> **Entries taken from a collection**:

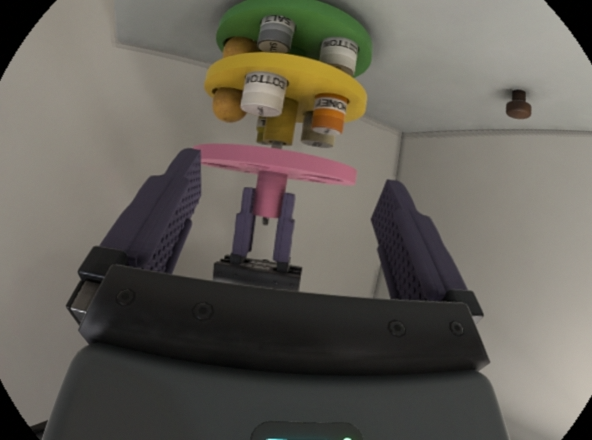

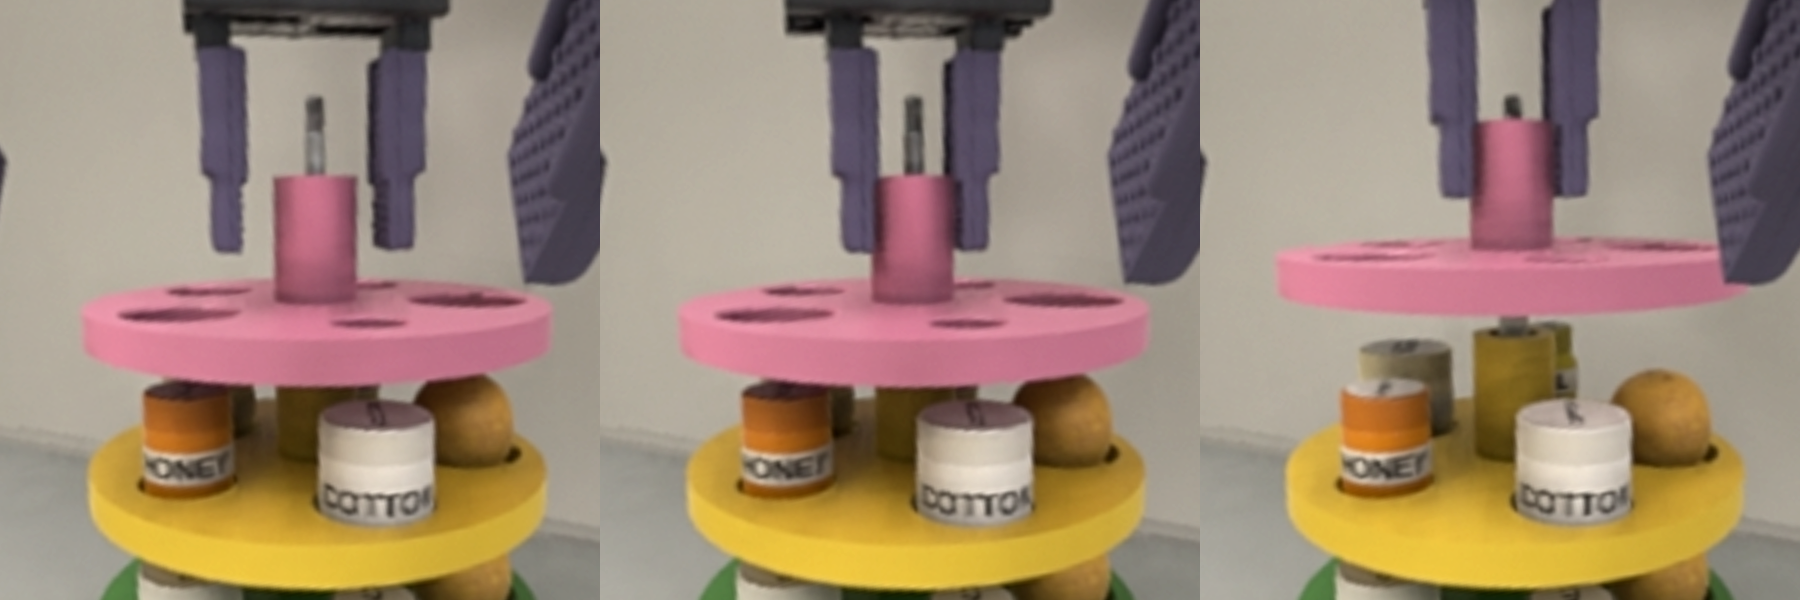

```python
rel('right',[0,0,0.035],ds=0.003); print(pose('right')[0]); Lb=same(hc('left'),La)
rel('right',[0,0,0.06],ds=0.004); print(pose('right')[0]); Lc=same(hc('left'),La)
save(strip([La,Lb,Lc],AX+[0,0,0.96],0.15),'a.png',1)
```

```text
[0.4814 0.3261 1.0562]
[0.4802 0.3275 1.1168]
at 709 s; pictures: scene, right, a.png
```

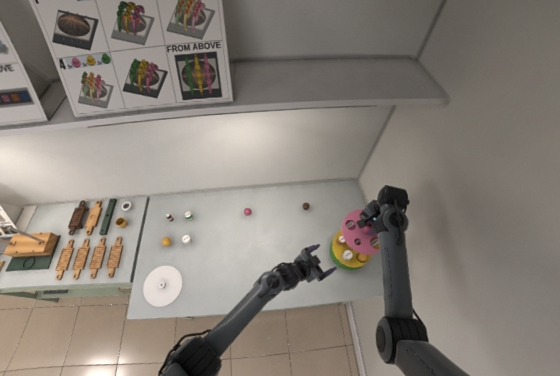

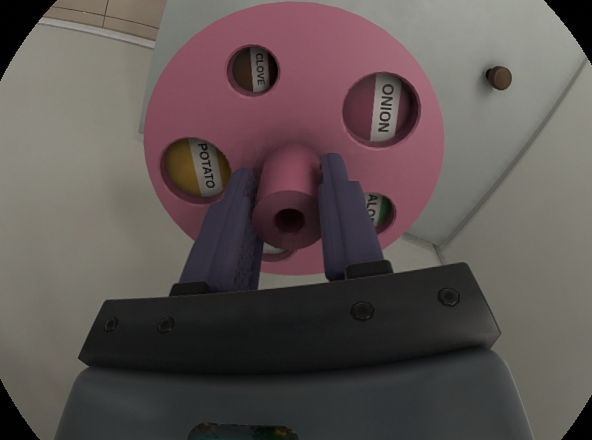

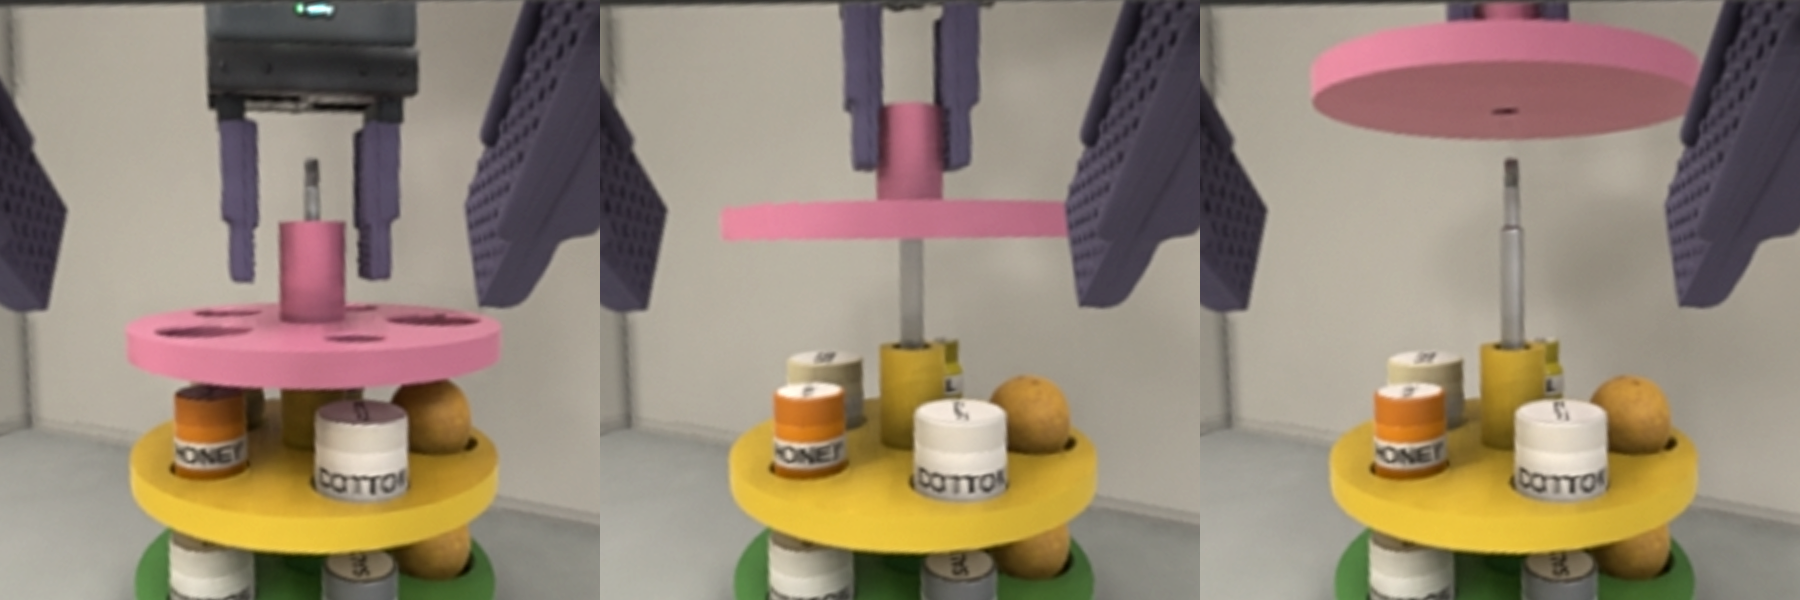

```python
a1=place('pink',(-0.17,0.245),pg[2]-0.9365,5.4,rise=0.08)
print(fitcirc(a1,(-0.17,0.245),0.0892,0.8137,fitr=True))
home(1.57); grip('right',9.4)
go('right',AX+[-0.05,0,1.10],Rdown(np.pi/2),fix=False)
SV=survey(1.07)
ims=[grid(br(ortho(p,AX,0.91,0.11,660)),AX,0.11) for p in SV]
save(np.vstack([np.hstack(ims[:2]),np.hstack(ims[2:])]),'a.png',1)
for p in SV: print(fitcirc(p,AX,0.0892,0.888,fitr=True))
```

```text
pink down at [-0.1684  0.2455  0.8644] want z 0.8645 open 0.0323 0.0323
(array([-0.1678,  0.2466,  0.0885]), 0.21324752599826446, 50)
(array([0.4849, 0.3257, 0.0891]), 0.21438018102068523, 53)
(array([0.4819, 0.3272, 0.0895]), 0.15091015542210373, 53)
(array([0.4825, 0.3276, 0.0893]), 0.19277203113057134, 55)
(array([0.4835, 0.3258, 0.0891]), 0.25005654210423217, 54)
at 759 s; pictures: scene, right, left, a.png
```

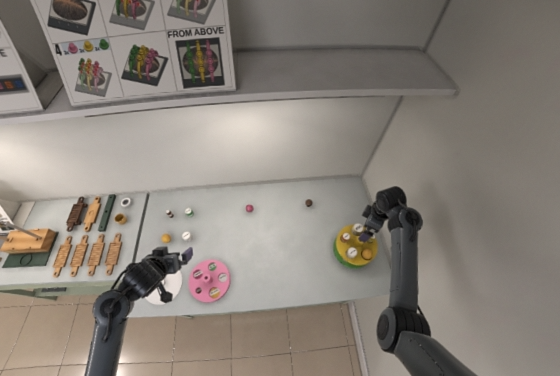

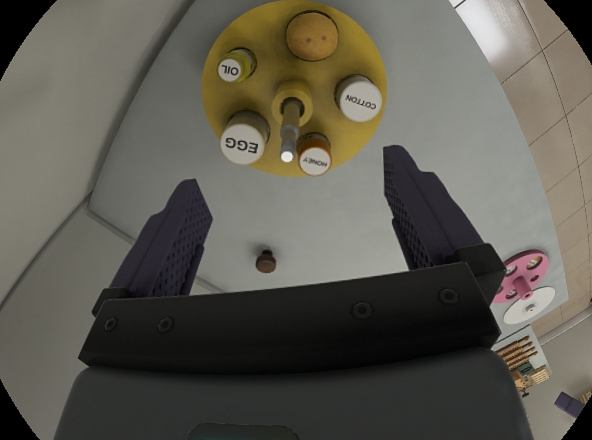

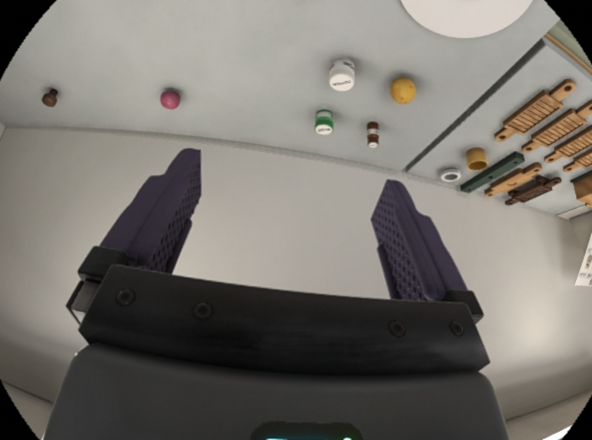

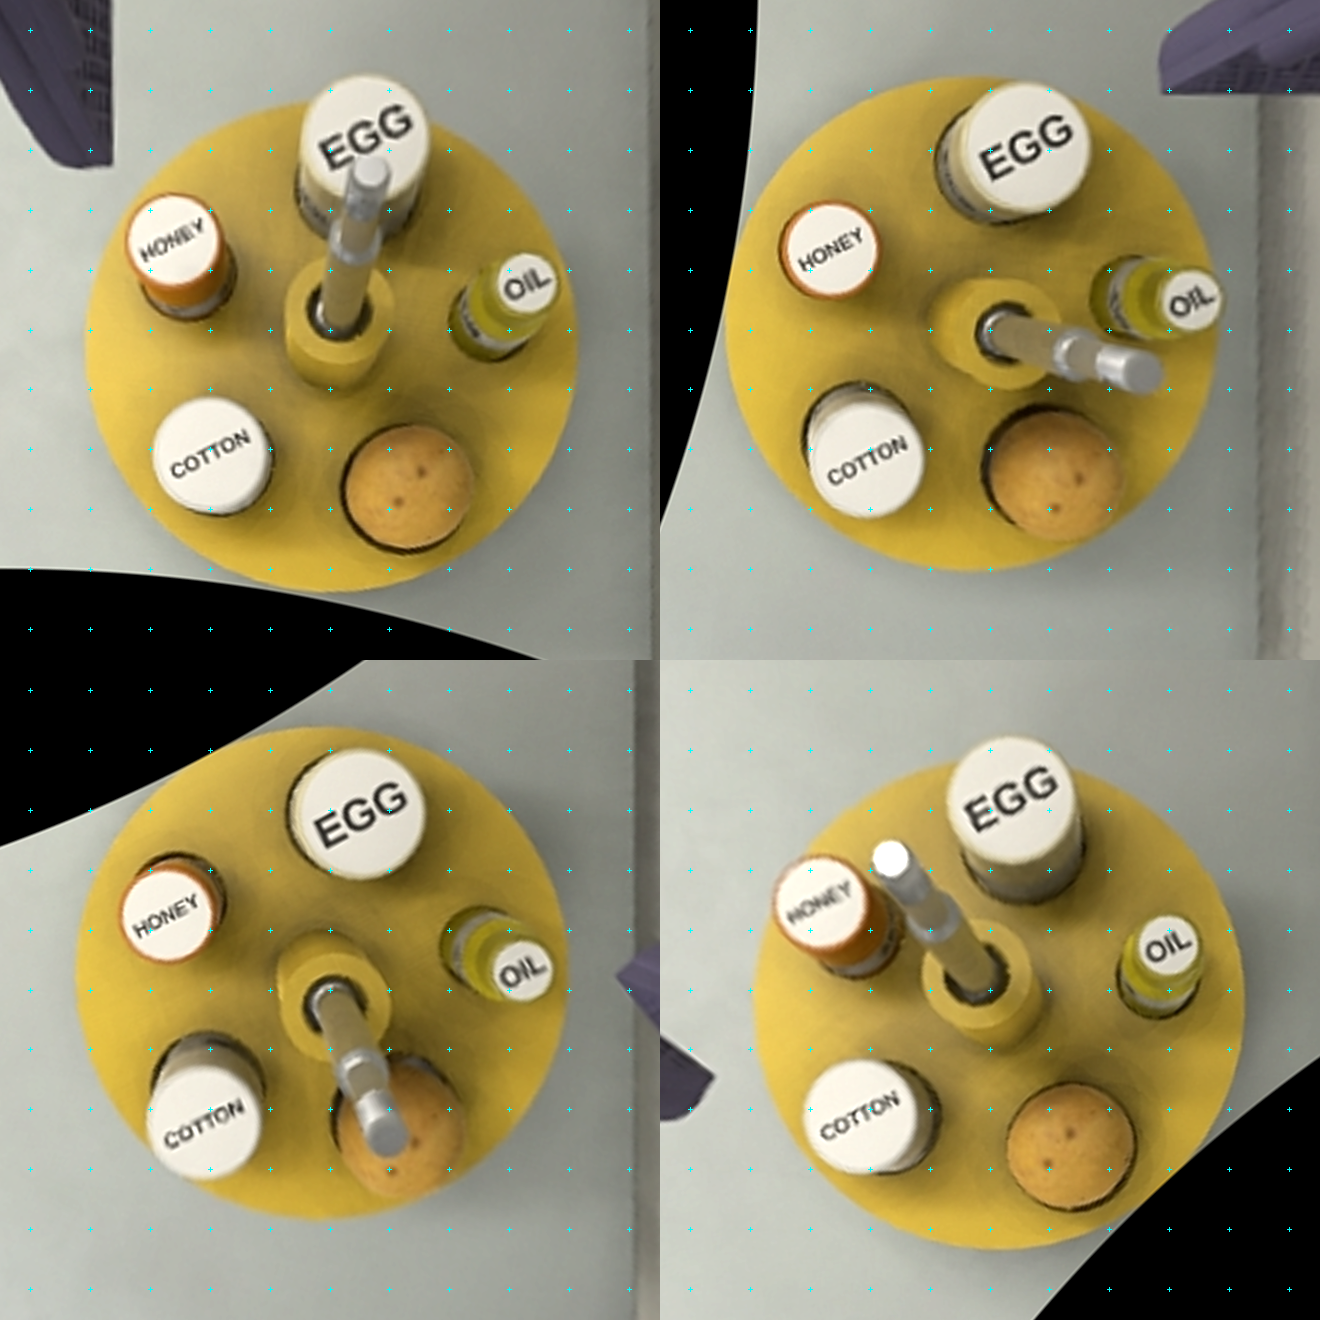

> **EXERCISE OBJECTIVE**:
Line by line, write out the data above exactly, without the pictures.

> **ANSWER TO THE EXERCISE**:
```python
rel('right',[0,0,0.035],ds=0.003); print(pose('right')[0]); Lb=same(hc('left'),La)
rel('right',[0,0,0.06],ds=0.004); print(pose('right')[0]); Lc=same(hc('left'),La)
save(strip([La,Lb,Lc],AX+[0,0,0.96],0.15),'a.png',1)
```

```text
[0.4814 0.3261 1.0562]
[0.4802 0.3275 1.1168]
at 709 s; pictures: scene, right, a.png
```




```python
a1=place('pink',(-0.17,0.245),pg[2]-0.9365,5.4,rise=0.08)
print(fitcirc(a1,(-0.17,0.245),0.0892,0.8137,fitr=True))
home(1.57); grip('right',9.4)
go('right',AX+[-0.05,0,1.10],Rdown(np.pi/2),fix=False)
SV=survey(1.07)
ims=[grid(br(ortho(p,AX,0.91,0.11,660)),AX,0.11) for p in SV]
save(np.vstack([np.hstack(ims[:2]),np.hstack(ims[2:])]),'a.png',1)
for p in SV: print(fitcirc(p,AX,0.0892,0.888,fitr=True))
```

```text
pink down at [-0.1684  0.2455  0.8644] want z 0.8645 open 0.0323 0.0323
(array([-0.1678,  0.2466,  0.0885]), 0.21324752599826446, 50)
(array([0.4849, 0.3257, 0.0891]), 0.21438018102068523, 53)
(array([0.4819, 0.3272, 0.0895]), 0.15091015542210373, 53)
(array([0.4825, 0.3276, 0.0893]), 0.19277203113057134, 55)
(array([0.4835, 0.3258, 0.0891]), 0.25005654210423217, 54)
at 759 s; pictures: scene, right, left, a.png
```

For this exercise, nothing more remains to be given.